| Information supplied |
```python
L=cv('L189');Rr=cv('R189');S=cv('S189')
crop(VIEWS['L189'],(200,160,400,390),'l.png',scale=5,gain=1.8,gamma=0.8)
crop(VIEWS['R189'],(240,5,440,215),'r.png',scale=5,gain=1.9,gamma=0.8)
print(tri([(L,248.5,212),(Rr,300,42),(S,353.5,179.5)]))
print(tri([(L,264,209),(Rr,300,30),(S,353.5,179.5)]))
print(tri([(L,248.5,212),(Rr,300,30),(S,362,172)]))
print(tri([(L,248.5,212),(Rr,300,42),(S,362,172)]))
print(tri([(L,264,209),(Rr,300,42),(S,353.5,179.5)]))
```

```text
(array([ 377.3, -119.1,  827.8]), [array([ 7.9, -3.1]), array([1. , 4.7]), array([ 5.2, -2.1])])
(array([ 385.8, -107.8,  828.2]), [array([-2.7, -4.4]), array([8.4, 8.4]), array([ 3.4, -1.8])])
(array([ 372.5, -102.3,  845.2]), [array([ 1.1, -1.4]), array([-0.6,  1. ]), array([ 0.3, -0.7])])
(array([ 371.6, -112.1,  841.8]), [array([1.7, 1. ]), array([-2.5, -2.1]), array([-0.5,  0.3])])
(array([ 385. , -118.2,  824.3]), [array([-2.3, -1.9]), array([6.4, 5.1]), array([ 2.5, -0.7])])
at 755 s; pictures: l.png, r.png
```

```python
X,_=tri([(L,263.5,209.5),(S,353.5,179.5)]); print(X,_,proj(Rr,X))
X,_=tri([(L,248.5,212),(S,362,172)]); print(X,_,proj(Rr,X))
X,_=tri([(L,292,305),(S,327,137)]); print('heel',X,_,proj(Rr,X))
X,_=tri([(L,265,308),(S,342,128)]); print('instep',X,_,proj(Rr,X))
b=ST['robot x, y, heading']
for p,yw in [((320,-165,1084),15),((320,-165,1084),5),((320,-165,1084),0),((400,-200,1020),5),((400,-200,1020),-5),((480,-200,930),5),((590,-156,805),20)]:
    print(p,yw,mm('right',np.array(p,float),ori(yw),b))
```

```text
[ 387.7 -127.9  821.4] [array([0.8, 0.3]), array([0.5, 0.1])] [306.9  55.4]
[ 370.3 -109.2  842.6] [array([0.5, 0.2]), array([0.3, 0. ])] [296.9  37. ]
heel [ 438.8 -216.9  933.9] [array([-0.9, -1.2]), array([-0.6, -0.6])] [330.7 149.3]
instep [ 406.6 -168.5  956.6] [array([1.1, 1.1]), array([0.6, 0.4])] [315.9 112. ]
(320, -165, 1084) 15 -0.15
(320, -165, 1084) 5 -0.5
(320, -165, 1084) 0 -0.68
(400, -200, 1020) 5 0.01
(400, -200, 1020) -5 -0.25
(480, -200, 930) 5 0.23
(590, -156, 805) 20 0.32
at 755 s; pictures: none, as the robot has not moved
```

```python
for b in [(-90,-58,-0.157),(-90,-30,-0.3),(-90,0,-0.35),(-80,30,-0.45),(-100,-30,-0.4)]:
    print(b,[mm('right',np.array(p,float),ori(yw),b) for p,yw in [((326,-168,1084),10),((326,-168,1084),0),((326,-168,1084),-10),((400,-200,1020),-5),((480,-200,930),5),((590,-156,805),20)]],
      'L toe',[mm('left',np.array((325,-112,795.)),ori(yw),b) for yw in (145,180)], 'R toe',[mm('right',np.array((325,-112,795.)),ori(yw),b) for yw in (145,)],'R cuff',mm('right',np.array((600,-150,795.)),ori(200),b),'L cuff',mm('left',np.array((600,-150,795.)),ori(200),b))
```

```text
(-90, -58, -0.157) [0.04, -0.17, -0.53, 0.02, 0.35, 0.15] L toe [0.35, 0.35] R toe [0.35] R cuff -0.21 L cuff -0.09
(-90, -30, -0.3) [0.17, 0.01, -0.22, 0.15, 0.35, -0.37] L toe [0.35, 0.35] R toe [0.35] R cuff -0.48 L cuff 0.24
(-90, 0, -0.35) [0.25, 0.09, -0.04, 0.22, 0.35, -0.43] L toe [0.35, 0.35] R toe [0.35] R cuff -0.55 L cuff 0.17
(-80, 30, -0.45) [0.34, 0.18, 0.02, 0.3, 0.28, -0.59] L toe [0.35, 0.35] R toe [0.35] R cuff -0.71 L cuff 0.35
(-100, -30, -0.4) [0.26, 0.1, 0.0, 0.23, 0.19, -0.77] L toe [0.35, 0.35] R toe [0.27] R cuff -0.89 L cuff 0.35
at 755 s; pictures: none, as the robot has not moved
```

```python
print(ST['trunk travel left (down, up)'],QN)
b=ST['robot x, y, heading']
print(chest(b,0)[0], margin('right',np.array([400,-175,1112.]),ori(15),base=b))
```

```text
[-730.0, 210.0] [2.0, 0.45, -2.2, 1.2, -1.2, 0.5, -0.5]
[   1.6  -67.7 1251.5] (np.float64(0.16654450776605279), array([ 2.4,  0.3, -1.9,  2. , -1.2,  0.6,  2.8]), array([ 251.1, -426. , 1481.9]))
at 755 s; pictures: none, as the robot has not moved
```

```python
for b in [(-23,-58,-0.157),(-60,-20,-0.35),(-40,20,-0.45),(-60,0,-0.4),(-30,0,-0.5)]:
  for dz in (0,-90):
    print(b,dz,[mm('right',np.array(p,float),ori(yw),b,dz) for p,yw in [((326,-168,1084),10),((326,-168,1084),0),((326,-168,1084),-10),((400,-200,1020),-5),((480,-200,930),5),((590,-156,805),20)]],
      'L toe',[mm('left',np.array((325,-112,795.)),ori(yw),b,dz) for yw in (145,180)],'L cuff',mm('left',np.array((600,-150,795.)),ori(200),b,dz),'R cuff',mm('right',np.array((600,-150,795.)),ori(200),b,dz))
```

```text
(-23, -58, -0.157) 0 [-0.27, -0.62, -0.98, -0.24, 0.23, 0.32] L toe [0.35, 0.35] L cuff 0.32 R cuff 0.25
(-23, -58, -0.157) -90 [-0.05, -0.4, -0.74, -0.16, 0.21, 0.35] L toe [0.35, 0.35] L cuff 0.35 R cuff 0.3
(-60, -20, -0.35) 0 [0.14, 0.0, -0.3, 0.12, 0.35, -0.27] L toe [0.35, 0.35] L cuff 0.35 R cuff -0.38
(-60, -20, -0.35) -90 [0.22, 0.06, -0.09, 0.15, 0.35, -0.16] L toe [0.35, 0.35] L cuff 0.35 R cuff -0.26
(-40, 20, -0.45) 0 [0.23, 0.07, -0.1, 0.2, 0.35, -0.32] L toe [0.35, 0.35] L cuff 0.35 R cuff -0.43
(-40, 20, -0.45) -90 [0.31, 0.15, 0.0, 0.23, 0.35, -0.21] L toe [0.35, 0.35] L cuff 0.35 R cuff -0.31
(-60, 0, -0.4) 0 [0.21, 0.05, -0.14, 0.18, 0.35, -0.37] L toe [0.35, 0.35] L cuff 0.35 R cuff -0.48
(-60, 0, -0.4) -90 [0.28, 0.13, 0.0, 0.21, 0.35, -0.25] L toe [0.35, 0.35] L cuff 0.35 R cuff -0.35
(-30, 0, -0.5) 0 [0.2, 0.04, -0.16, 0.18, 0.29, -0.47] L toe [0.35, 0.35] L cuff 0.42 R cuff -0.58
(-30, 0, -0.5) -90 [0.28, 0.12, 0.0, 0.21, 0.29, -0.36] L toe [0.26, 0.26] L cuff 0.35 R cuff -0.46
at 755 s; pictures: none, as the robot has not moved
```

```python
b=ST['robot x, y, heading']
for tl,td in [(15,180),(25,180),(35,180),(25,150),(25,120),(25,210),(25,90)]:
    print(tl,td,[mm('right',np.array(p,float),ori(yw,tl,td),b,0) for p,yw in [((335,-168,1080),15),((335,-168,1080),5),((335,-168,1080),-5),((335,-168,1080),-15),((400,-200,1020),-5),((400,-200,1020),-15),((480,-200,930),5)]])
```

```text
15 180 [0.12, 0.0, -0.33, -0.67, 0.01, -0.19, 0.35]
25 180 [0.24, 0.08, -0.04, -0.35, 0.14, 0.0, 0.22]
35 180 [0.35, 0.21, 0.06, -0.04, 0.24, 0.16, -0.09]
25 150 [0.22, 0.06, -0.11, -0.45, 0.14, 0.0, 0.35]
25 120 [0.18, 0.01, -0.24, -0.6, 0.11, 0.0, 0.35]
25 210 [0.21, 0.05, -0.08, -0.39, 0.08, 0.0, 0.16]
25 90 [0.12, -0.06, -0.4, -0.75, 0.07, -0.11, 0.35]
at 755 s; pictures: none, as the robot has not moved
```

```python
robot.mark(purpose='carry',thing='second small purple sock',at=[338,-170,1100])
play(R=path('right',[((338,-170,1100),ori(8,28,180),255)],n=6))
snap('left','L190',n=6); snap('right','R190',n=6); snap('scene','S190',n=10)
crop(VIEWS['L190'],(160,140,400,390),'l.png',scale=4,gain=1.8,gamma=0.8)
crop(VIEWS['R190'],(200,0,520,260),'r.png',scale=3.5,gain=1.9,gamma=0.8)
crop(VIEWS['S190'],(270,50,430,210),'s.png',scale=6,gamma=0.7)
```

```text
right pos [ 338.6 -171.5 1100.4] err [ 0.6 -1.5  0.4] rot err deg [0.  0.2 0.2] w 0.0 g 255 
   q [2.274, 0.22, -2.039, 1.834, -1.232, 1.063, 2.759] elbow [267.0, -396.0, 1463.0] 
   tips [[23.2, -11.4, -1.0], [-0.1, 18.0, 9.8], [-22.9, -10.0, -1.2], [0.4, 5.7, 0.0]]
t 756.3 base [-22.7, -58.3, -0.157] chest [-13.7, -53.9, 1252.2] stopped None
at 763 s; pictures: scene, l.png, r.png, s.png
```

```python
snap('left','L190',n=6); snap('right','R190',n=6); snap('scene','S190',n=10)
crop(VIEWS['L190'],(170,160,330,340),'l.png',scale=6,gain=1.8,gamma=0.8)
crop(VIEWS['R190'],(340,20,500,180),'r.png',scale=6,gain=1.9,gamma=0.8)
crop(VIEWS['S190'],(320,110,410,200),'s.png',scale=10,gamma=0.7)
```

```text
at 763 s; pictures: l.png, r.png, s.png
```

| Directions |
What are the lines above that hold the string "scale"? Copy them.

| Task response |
crop(VIEWS['L189'],(200,160,400,390),'l.png',scale=5,gain=1.8,gamma=0.8)
crop(VIEWS['R189'],(240,5,440,215),'r.png',scale=5,gain=1.9,gamma=0.8)
crop(VIEWS['L190'],(160,140,400,390),'l.png',scale=4,gain=1.8,gamma=0.8)
crop(VIEWS['R190'],(200,0,520,260),'r.png',scale=3.5,gain=1.9,gamma=0.8)
crop(VIEWS['S190'],(270,50,430,210),'s.png',scale=6,gamma=0.7)
crop(VIEWS['L190'],(170,160,330,340),'l.png',scale=6,gain=1.8,gamma=0.8)
crop(VIEWS['R190'],(340,20,500,180),'r.png',scale=6,gain=1.9,gamma=0.8)
crop(VIEWS['S190'],(320,110,410,200),'s.png',scale=10,gamma=0.7)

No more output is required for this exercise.